L’assimilation abusive d’un quelconque adversaire à Hitler, pris comme incarnation du diable, en vue de le disqualifier, reste une opération rhétorique banale, qu’on peut observer aujourd’hui dans les affrontements politiques, voire dans les débats intellectuels en Europe et ailleurs. Le discours antifasciste continue de fonctionner en l’absence de fascismes réels, ce qui pousse les diabolisateurs à inventer sans cesse de nouveaux fascismes imaginaires. Cette bataille contre des néo-fascismes fictifs relève de ce que j’ai appelé le néo-antifascisme, dont l’antilepénisme ordinaire est, en France, la principale figure. Dans mes analyses des amalgames polémiques en politique, je distingue quatre principes de réduction de l’adversaire qu’il s’agit de transformer en ennemi  répulsif, méprisable ou haïssable, à exclure ou à neutraliser : le diabolique (ou le démoniaque), le bestial, le criminel et le pathologique.  D’où autant de manières de dénoncer les figures du Mal : diabolisation, bestialisation, criminalisation et pathologisation. Dans le discours antilepéniste « classique », on retrouve, diversement combinées, ces quatre stratégies de délégitimation. Mais ce discours, adapté à la personnalité de Jean-Marie Le Pen dont il caricature certains traits de caractère ou de comportement, s’est avéré moins crédible face à celle de Marine Le Pen. C’est ce qui explique en partie la relative et récente normalisation du FN. Celle-ci illustre la perte d’efficacité symbolique de la rhétorique néo-antifasciste en France.        
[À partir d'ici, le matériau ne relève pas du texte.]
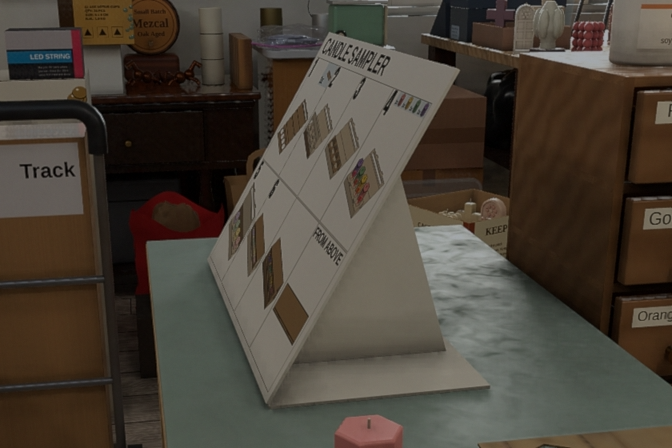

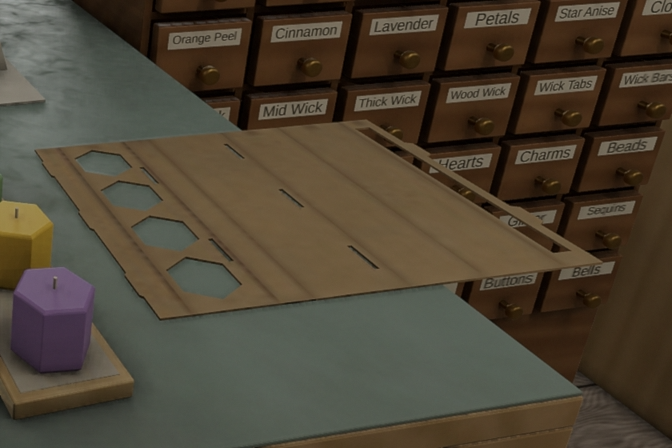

L’ « antilepénisme ordinaire » a-t-il fonctionné contre le Front national comme l’espéraient ses initiateurs ?

Fondé sur la diabolisation et l’appel au front républicain, conformément à la tradition antifasciste, l’antilepénisme standard, s’il a pu contenir provisoirement le FN en l’empêchant de conclure des alliances avec les partis de droite, a engendré nombre d’effets pervers dont témoigne son actuel dynamisme. C’est par la diabolisation de Jean-Marie Le Pen que ce dernier est devenu célèbre et  que le FN est sorti de la marginalité. Ce maître de la provocation qu’est Le Pen a su prendre la posture du diabolisé, la mettre en scène comme une injustice ou une forme de persécution, attirer ainsi la compassion ou la sympathie, et finir par retourner l’attaque en composante de son charisme. Les antilepénistes n’avaient pas prévu que leur cible principale pourrait se présenter glorieusement comme une victime injustement accusée et comme un héros, un « résistant », voire comme un héritier de la « Résistance », face aux nouveaux ennemis supposés de la France. En outre, l’antilepénisme diabolisateur a eu pour effet d’installer le FN au centre de la vie politique française, de fixer l’attention de tous les acteurs politiques sur son évolution à travers les élections et les sondages. Depuis la fin des années 1980, la France politique a semblé vivre à l’heure du FN. Répéter un slogan aussi dérisoire que « F comme fasciste, N comme nazi », totalement décalé par rapport à la réalité du mouvement lepéniste, c’était courir à l’échec : un tel excès dans l’accusation a rendu celle-ci insignifiante. Et ce, d’autant plus que l’image de Marine Le Pen s’est montrée imperméable à ces attaques hyperboliques. Bref, la propagande antilepéniste aura globalement joué le rôle d’un puissant facteur de la montée du FN. Paradoxe comique pour les uns, tragique pour les autres.

« Du diable en politique. Réflexions sur l’antilepénisme ordinaire », un livre de Pierre-André Taguieff, Paris, CNRS Éditions, 2014, 390 pages, 20,90 euros.